Medicae

By DastardlyIceHole, in Dark Heresy Rules Questions

Under the Medicae skill description it says "First Aid may only be applied to each Wound once and is a Full Action by you and your patient." Does this mean that for every time a character has been hit a medicae test can be made? Or for the actual number of wounds they've taken? Because if a player can make a medicae test for each individual point of damage they've taken, it sounds really easy to just fully heal after every fight, but that's what the wording implies.

From a game-balance , as well as common sense stand point i interpret the "Wound" mentioned in the Medicae entry as "Each seperate instance where your body took damage".

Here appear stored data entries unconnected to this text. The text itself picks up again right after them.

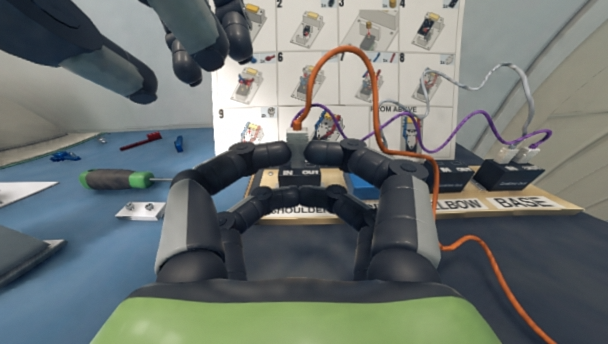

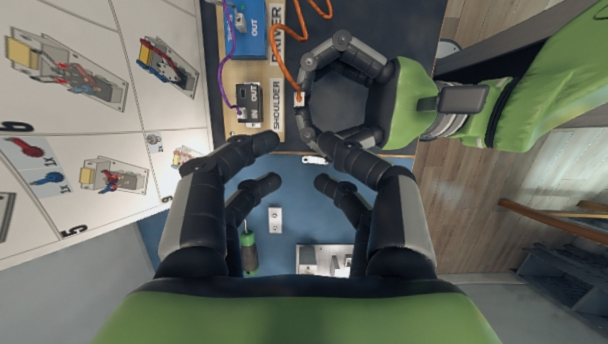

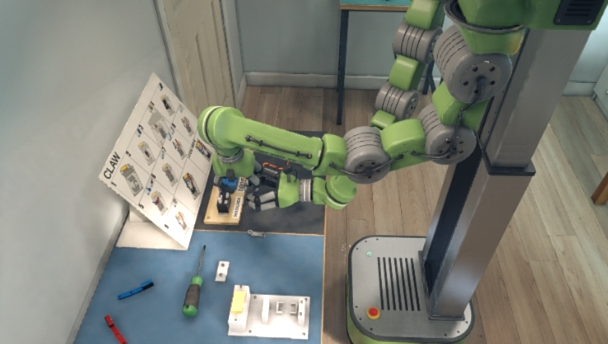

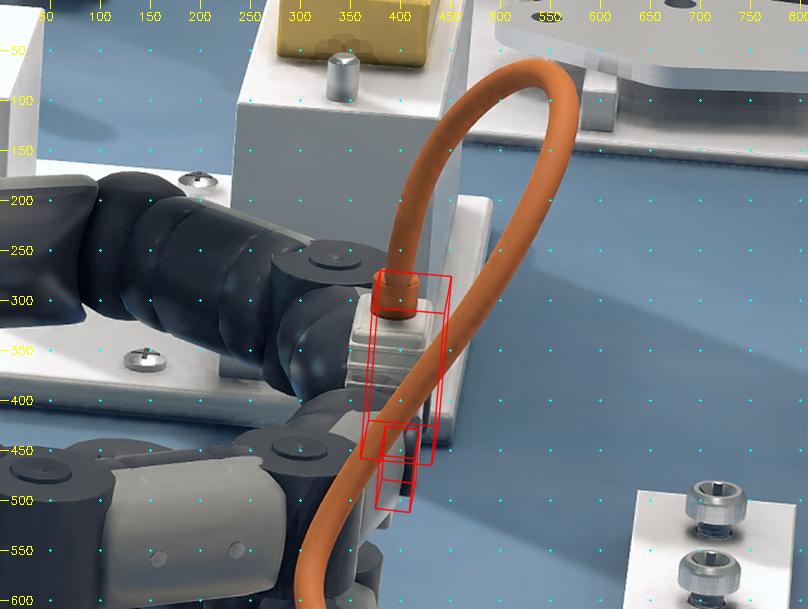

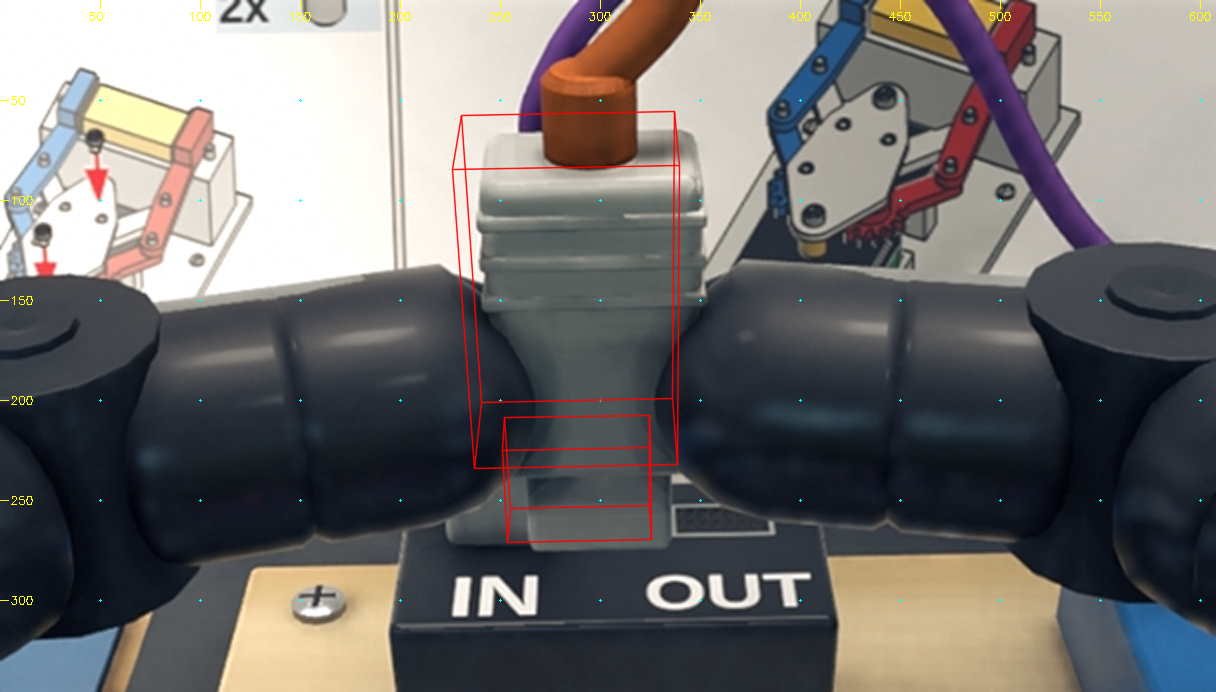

For my taste the ruleterms "Wound" (as in the DH equivalent of Hitpoint) and the general language term "Wound" (as in instance where you were damaged) should have been seperated by another name for the DH-Hitpoint.

This was addressed in the Deathwatch Errata and FAQ:

Medicae (page 102): The following should be added to
the First Aid use of the Medicae Skill: “The First Aid use of the
Medicae Skill can be used to treat any number of untreated injuries with
a single Medicae Test. If successful, the Medicae Test removes damage
as detailed above. Once the Medicae Test is performed, the injuries are
treated (for better or worse) and cannot be treated with another First Aid
Test. They may be treated with an Extended Care Test.”

Question : How does Medicae skill’s First Aid option work
when multiple injuries are received and some are treated
successfully and others are treated unsuccessfully?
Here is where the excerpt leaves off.